Кан болезненно сморгнул: свет, видимый ему одному, резал глаза. Сквозь фиолетовую дымку небес проступали все новые нити серебряной паутины, более мелкие, тонкие. Им не было числа. Вскоре уже и сам Сигиллан виделся ему эдаким мотыльком, попавшим в живую паутину, которая пошла узлами и разрывами вокруг него. И — так просто, словно Кангасск-оружейник собирался чинить кольчугу — Ученик подмечал, что местами разрывы кружев судьбы вполне поправимы, а в других случаях… достаточно лишь добавить немного сияющего серебра…


— Омнис говорил, что знает причину, — умирающий мир произнес это уже шепотом. — Спроси его сам.


…Кангасск не ошибся тогда… Душа родного мира предстала перед ним мальчиком лет пяти. Точь-в-точь маленький Максимилиан с древнего фото… Иначе и быть не могло, если миродержцы творили Омнис, думая и тоскуя о потерянном сыне. И слезы этого малыша выглядели не менее искренними, чем у человеческих детей.


— Как хорошо… — он всхлипнул, закрыв лицо ладошкой. — …что ты послушал мою маму. Что поступил, как она учила тебя… Это было… как последнее слово. Оно дало Триаде другой смысл.


Чувствуя, как оцепеневшую душу пробирает дрожь; жмурясь от нестерпимого света паутины, видимого лишь ему одному, Кангасск Дэлэмэр протянул руку и осторожно потрепал мягкие волосы малыша-мира…

Влада. Учитель. С ее необъяснимым состраданием даже к тем, кто несомненно заслуживал жестокой кары. Как прежний Алый Совет. Как Гердон Лориан. Как многие и многие, кого Кангасск даже не знал.

Когда… неужели всего за два коротеньких года ученичества это успело войти в мысли и душу, в плоть и кровь последнего и самого недоученного ученика? Он ведь не задумывался, поступая. Не выбирал. Не рассматривал вариантов. Ни когда защищал стига перед Флавусом, ни когда отказал себе в быстрой победе (что может быть быстрее, чем метнуть нож в спину..), ни когда готов был отпустить его, человека, опасного даже без магии и стигийских камней… Осознал все это Кангасск только сейчас. И поразился самому себе.

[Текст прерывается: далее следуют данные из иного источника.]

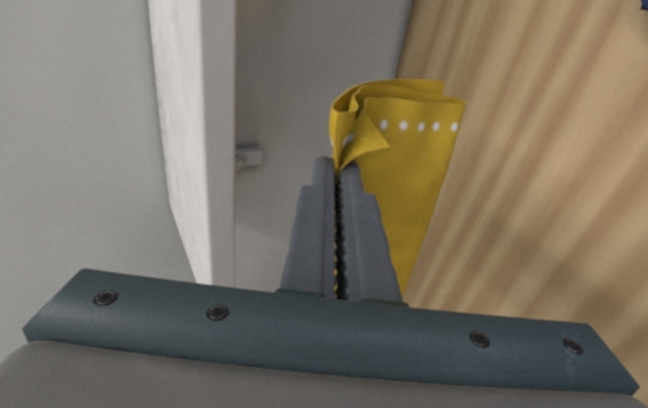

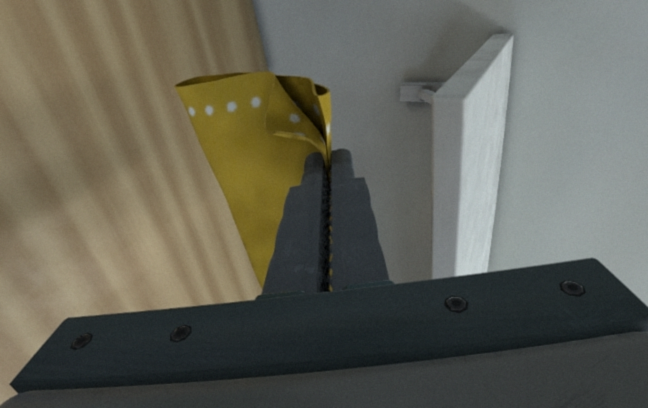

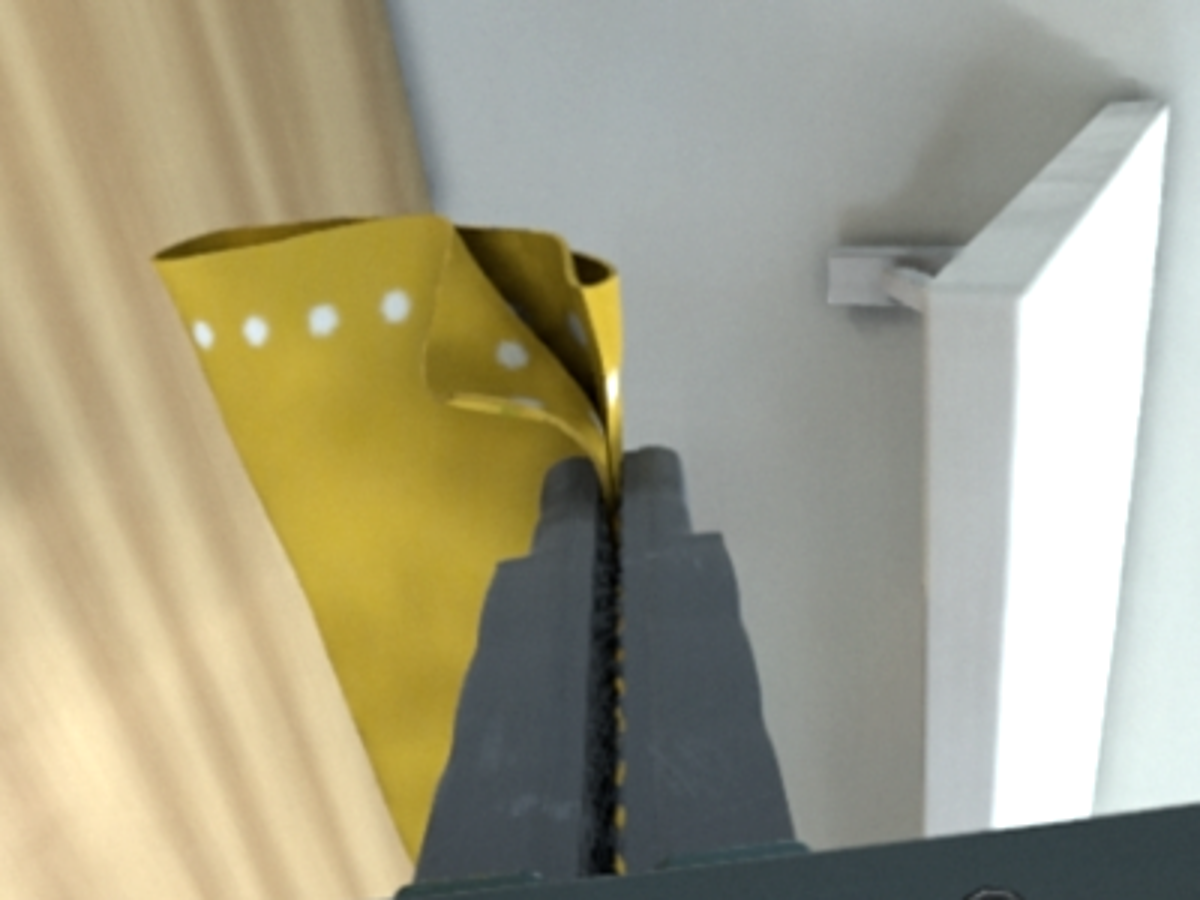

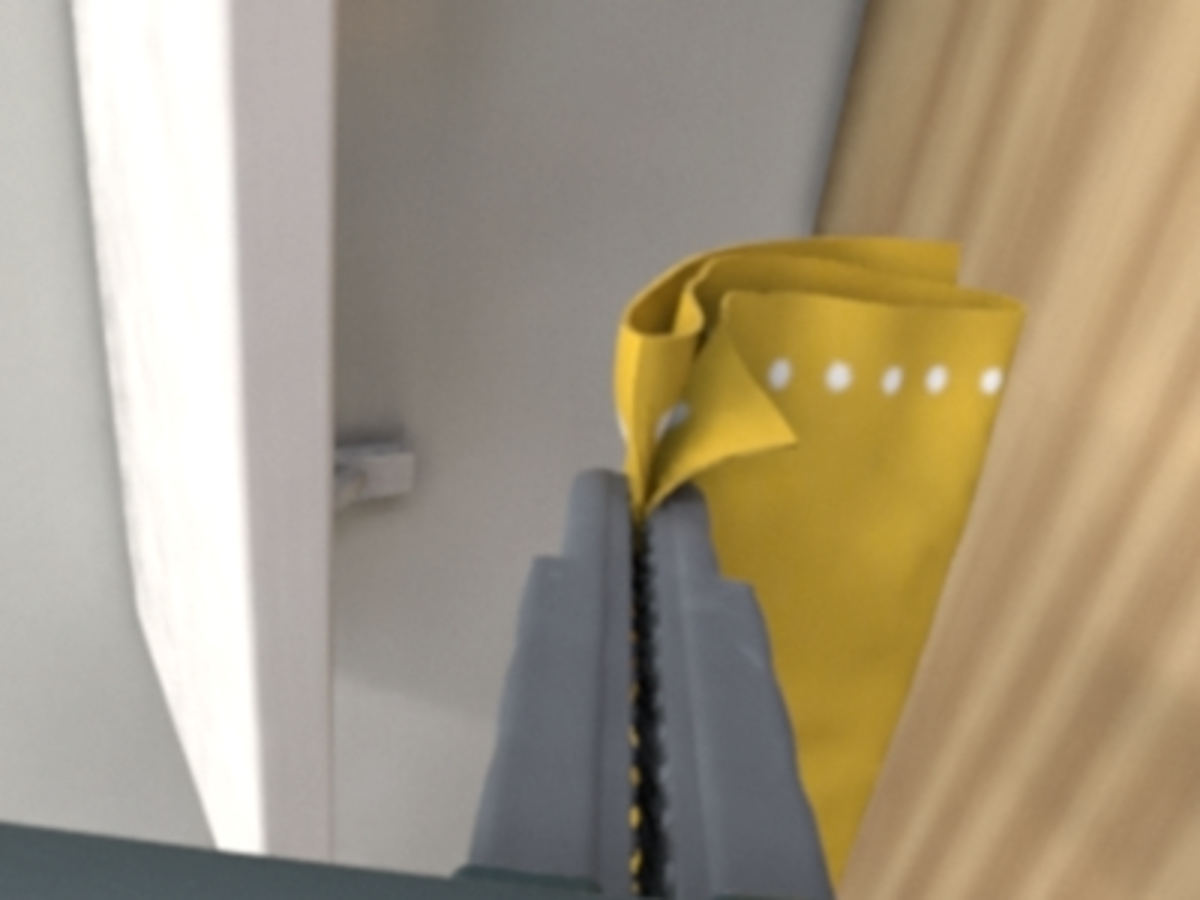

— …Ты не уподобился ему, — продолжил его мысль Сигиллан. — Ни в жизни, ни после смерти… Но кто ты теперь, я не знаю. И никто не знает. Хотя мнения дальних миров, вроде тех, откуда приходят наши родители… миров-первоисточников… я не могу спросить… Впрочем… — он издал грустный смешок, — я уже ничего не смогу…

— Сможешь… — с улыбкой возразил ему Кангасск и рассмеялся… всему: себе, осознавшему; миру, утонувшему в свете бесчисленных нитей; необъяснимому спокойствию в душе, какого он, будучи простым смертным, ни в одной из жизней не знал… И заверил того, кто уже утратил для него ясный человечий облик: — Ты будешь жить, Сигиллан. И я — тоже…


Когда четыре щербатые луны Сигиллана обернутся убывающими серпами и выстроятся в одну линию над горизонтом, придет конец всему, и не будет рассвета, лишь ослепительная вспышка сотрет все живое с лица земли…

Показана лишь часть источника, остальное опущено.